What if the script doesn’t fit? What if, deep down, you’ve always known that parts of it weren’t written for you — they were just… copied and pasted?

This isn’t a tale of rebellion. It’s one of design. Of living intentionally. Of questioning what’s been unquestioned for far too long.

The Inherited Script

The standard life arc seems suspiciously neat: childhood education, higher education, job, marriage, house, kids, retirement, death. It’s a framework that once made sense in a world of predictability and defined roles. But the world has changed, radically. Institutions have evolved slowly, but people are evolving faster.

Yet, this template is still sold as a one-size-fits-all blueprint for happiness. And the marketing is relentless. Parents, media, friends, social structures — all nudging you into ticking boxes. Not out of malice, but habit. It worked for them, didn’t it? Well, sort of. Maybe. Or maybe they were just better at pretending.

The Quiet Conformity

Most people don’t rebel. They comply. Because questioning the script comes with discomfort. It makes others uncomfortable too. It challenges their choices, their sacrifices, their belief systems.
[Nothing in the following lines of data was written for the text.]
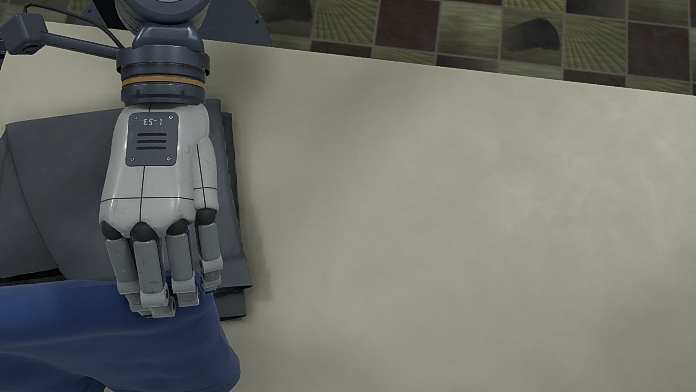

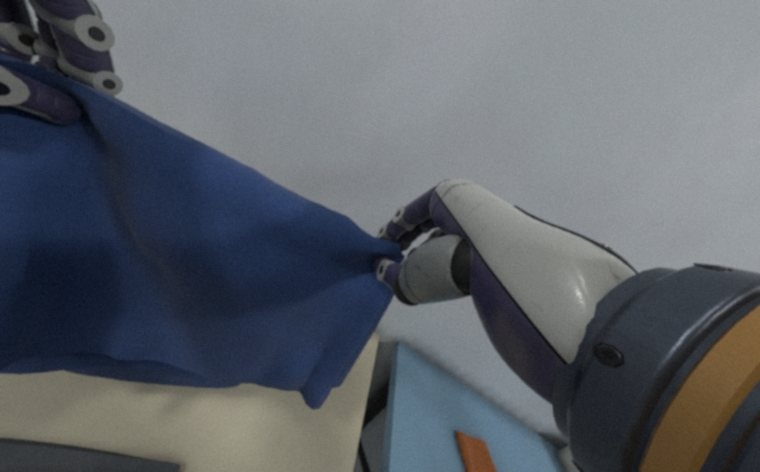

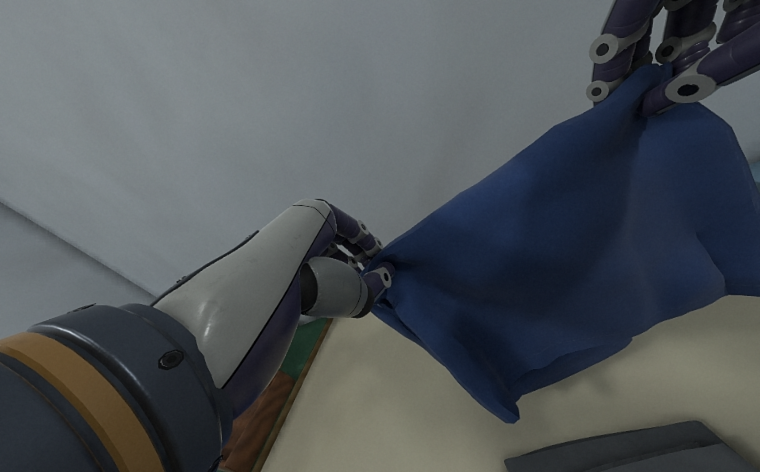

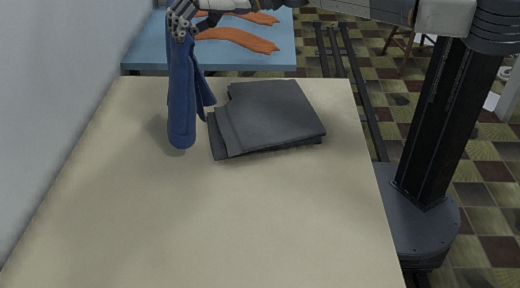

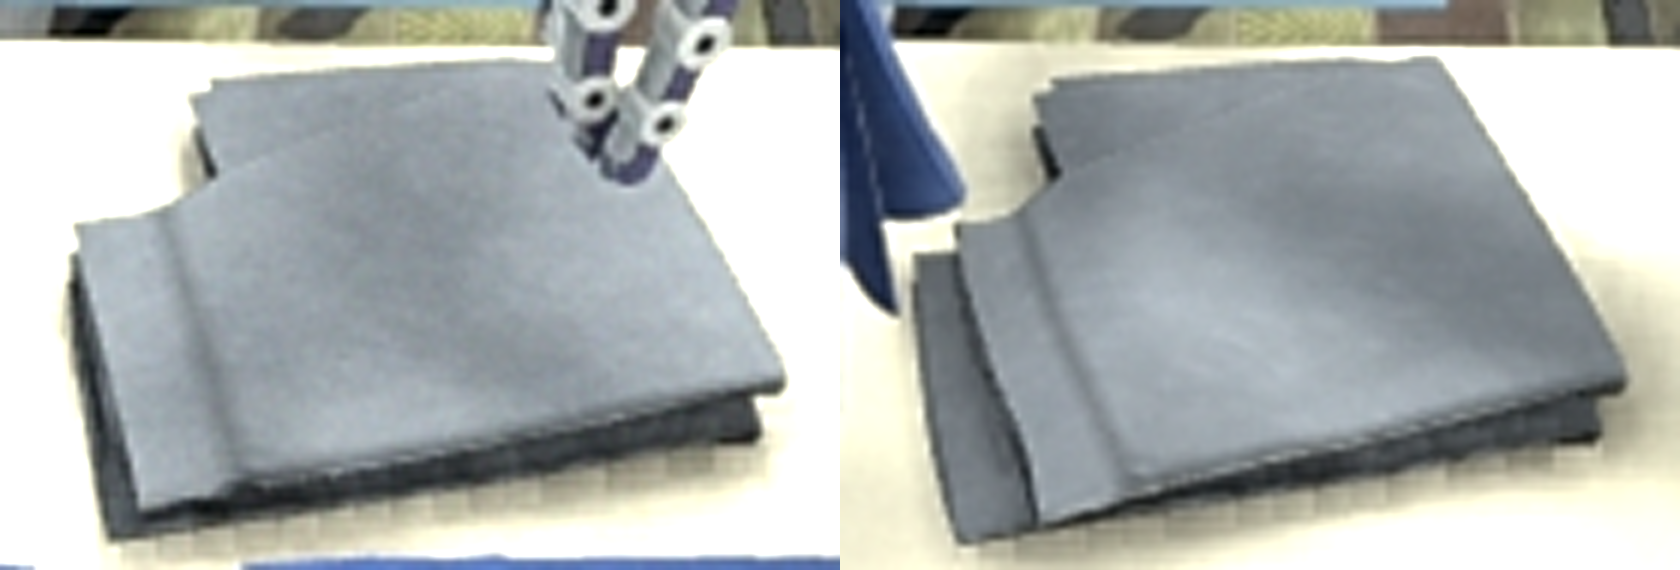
So we mute our instincts. We smile for the family portraits, show up to jobs we don’t care about, and convince ourselves that this is what “being an adult” looks like.

But there comes a point when the performance gets exhausting. When the cost of pretending outweighs the fear of change.

Choosing Otherwise

At some point in my journey, I realised I was designing a life that looked good from the outside but wasn’t in sync with who I was inside. I was making decisions that followed the “rulebook” rather than my inner compass. And so, over time, I started pulling threads loose. I chose a career that helped me dictate what I truly wanted to do and pursue multiple other interests. I decided not to have children. And recently, I took another life-altering decision that may not have gone down well with the conformists.  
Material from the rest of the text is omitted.